The fundamental question is if Newt Gingrich will last, or if his strong rise in the all the recent polls will prove to be just as temporary as Michele Bachmann’s, Rick Perry’s, and Herman Cain’s were. I still believe that Gingrich’s success is temporary. The vast majority of the Republican voters are still looking for their ideal candidate, a conservative, Christian, Tea party sympathizer. They clearly believe that Romney is not the ideal candidate, languishing, as he is, around 20 percent in the polls. The question is whether Gingrich is such a candidate – the Washington insider with dubious conservative credentials, three marriages and a series of damning flip-flops that may well compete with Romney’s.

The fact is that the Republican voters do not know what Romney and Gingrich really believe and what they really stand for.

Which of these two will have the biggest chance to defeat Obama? According to all opinion polls, Romney comes out on top here.
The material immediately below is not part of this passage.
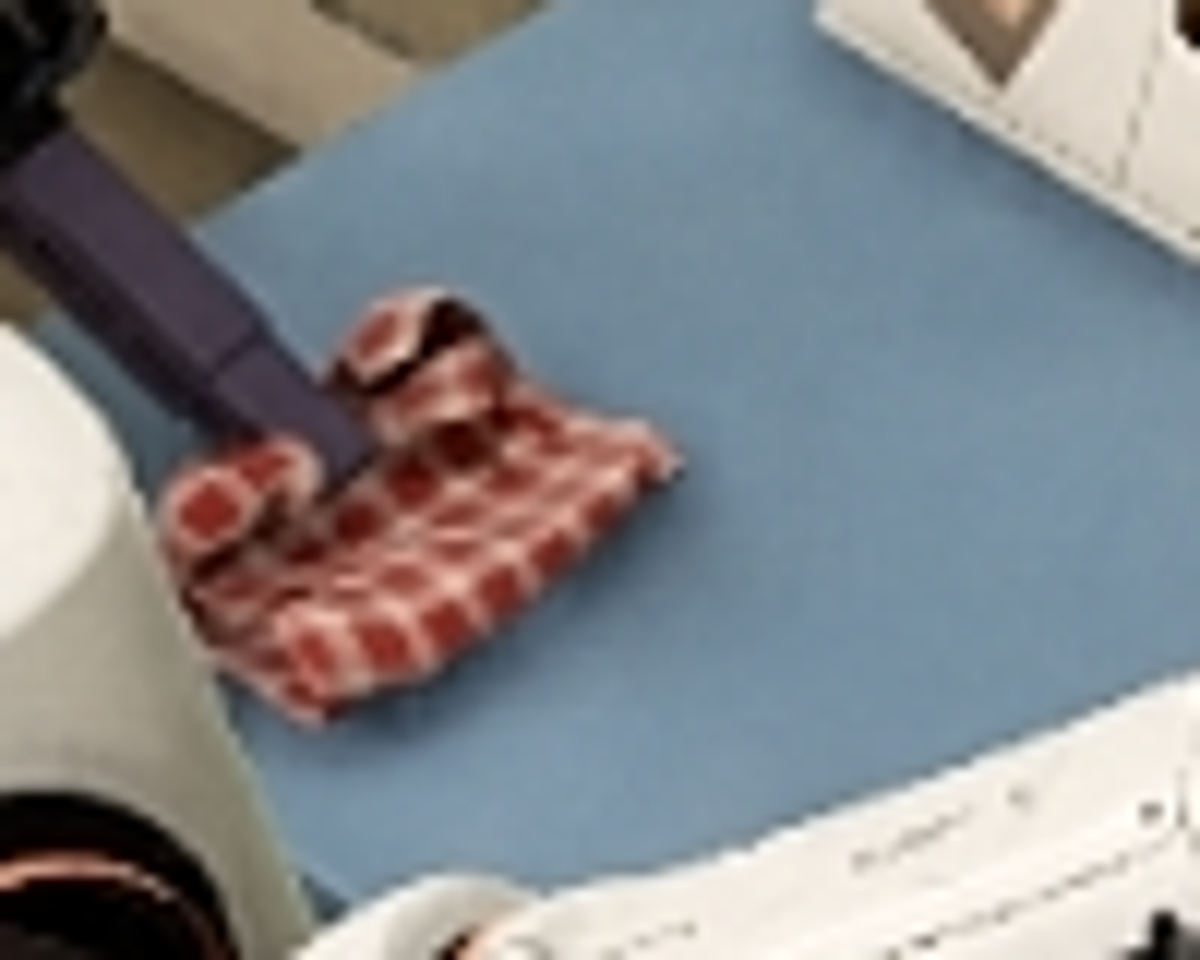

But, asks the political analyst  Stuart Rothenberg in his newsletter, will the Republican voters follow their hearts or their brains?

“The question is whether there are enough true believers to nominate someone other than Romney, thereby putting up a weaker general election candidate against Obama. In other words, is this 1964, when Republicans listened to their heart over their head? That year, of course, President Lyndon Johnson looked unbeatable, so the Republican nomination didn’t have the value it is likely to have next year….Barry Goldwater’s famous 1964 campaign slogan was, ‘In your heart, you know he’s right.’ He went on to lose 44 states. Often, in politics, the head is a better guide than the heart.”

For Obama and the Democrats, that’s also an important question.